IRS Equity Financial Analysis

The Equity Component to the IRS’s financial analysis looks at assets and deducts liabilities on those assets (e.g. a car worth $50,000 with a $20,000 loan remaining is an asset valued only at $30,000 in the eyes of the IRS).

Similarly, while I discuss the Income portion of the IRS’s financial analysis in another article, briefly, if a household brings in $9,000.00 per month in total wages, but has $7,000 in “allowable expenses” (per IRS standards), the IRS will only count $24,000 as income ($2,000 x 12).  

The offer in compromise will be the equity number (assets - liabilities) + yearly income number (income - allowable expenses), which will give you the OIC number. If the tax liability is less than the OIC number, then an offer in compromise will not be an available option to that particular taxpayer.

Any time the IRS is considering an Offer in Compromise or IRS Installment Agreement, the IRS will collect financial information statements to determine their ability to pay - all involving IRS Form 433-A (OIC for individuals) and 433-B (OIC for businesses) (for Offers in Compromise) and 433-A, and 433-B and F for other IRS reductions or payment plans.

These forms are signed under penalty of perjury. If the taxpayer tries to hide assets, the IRS can (and have) come back and charge them with perjury. Bottom line - don’t lie to the IRS. There are plenty of ways to get reductions in your tax burden or to pay them off over a manageable period of time.

These are the forms the IRS will use to collect financial information from the taxpayer.

IRS Form 433-F is the Collections Information Statement “short form”, which is an abbreviated form that has the information ACS (automated collections services) looks for when evaluating proposals for setting up a payment plan.  

Form 433-A is required paperwork for not only offers in compromise, but also certain installment agreements, CNC (to be deemed “currently non-collectible”) and for Partial Payment Installment Agreements (or PPIAs) as the 433A shows what you can actually afford to pay.

Doubt as to Collectibility (DATC) requires a 433-A OIC.

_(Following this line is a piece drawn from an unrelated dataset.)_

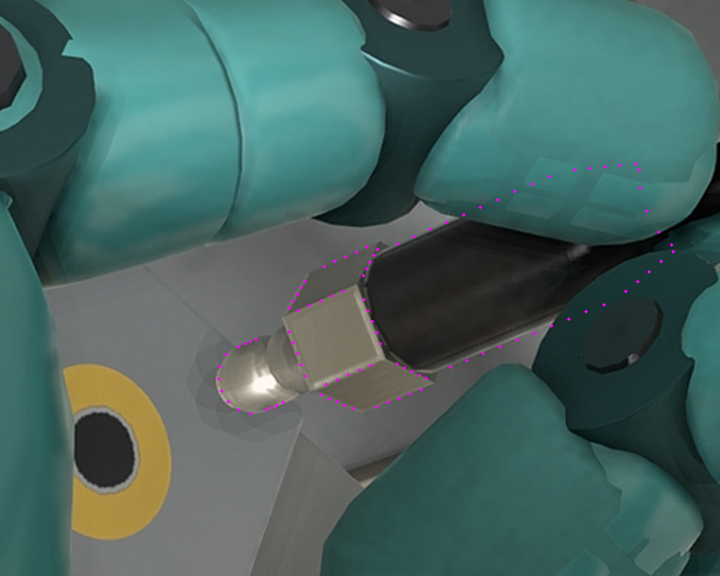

Effective Tax Administration (ETA) requires a 433-A OIC

On these IRS forms, the taxpayer must (again, under penalty of perjury), list:

  1. All real estate properties. Look at the quick sale value (80% of fair market value) or the forced sale value (if IRS is going to seize the property, which rarely happens, the calculation is 60% of the fair market value of the real estate).
  2. Get FMV by looking at county real estate assessment.
  3. IRS uses Zillow.com (can also get an appraisal to compete with this assessment and refute their numbers)
  4. Can also include special considerations such as large anticipated repairs/problems.
  5. Also, deduct 100% of the mortgage remaining on the property. If the house is valued at $350,000 and there is $250,000 left on the mortgage, than quick sale value is only $80,000 (10% of the $100,000 left in equity).
  6. Alos deduct the expenses associated with the sale (realtor commission, closing costs, lawyers fees, property taxes owed, etc…)

Exempt Personal Property (for Non OIC forms….since OIC forms don’t even ask for value of furniture and personal effects)

  • Exempt furniture and personal effects - up to $9,120.00 (as of 2017, this number is adjusted yearly) or 80% of $11,400.
  • Exempt tools of the trade - $4,560 (80% of $5,700)
  • Consider special collections (stamps, antiques, cars….not exempt and must be disclosed and assessed at quick sale value (80% of FMV).
  • Typically, engagement rings are not counted.

How the IRS Values Non-Income Producing Assets

Look out for items that are not sellable. If you have a machine that produces something that is obsolete, it may not be able to be sold and therefore would have a realistic zero value to it. Deduct costs of dismantling, removing, moving and reinstalling.

How the IRS Values Income-Producing Assets

If an asset is producing a stream of income consistent with its fair market value. The IRS only counts the income, not the value of the asset.

How the IRS looks at cash in the bank

The offer in compromise rule is that $1,000.00 in cash is exempt + cost of allowable living expenses in the bank is also exempt.

How the IRS looks at cars.

The offer in compromise rule: $3,450.00 in equity is exempt. So if car is worth $15,000.00 and is encumbered by a $12,000.00 loan, you wouldn’t count any portion of it as an asset. If married taxpayers are seeking an offer in compromise, they can apply the IRS car equity rule to two cars.

Three Types of IRS Offers

  1. Doubt as to Collectibility
  2. Doubt as to Liability
  3. Effective Tax Administration

An offer in compromise for a business requires filing IRS Form 433-B (OIC). If this involves payroll taxes, a penalty must be assessed against the responsible individuals as a condition precedent.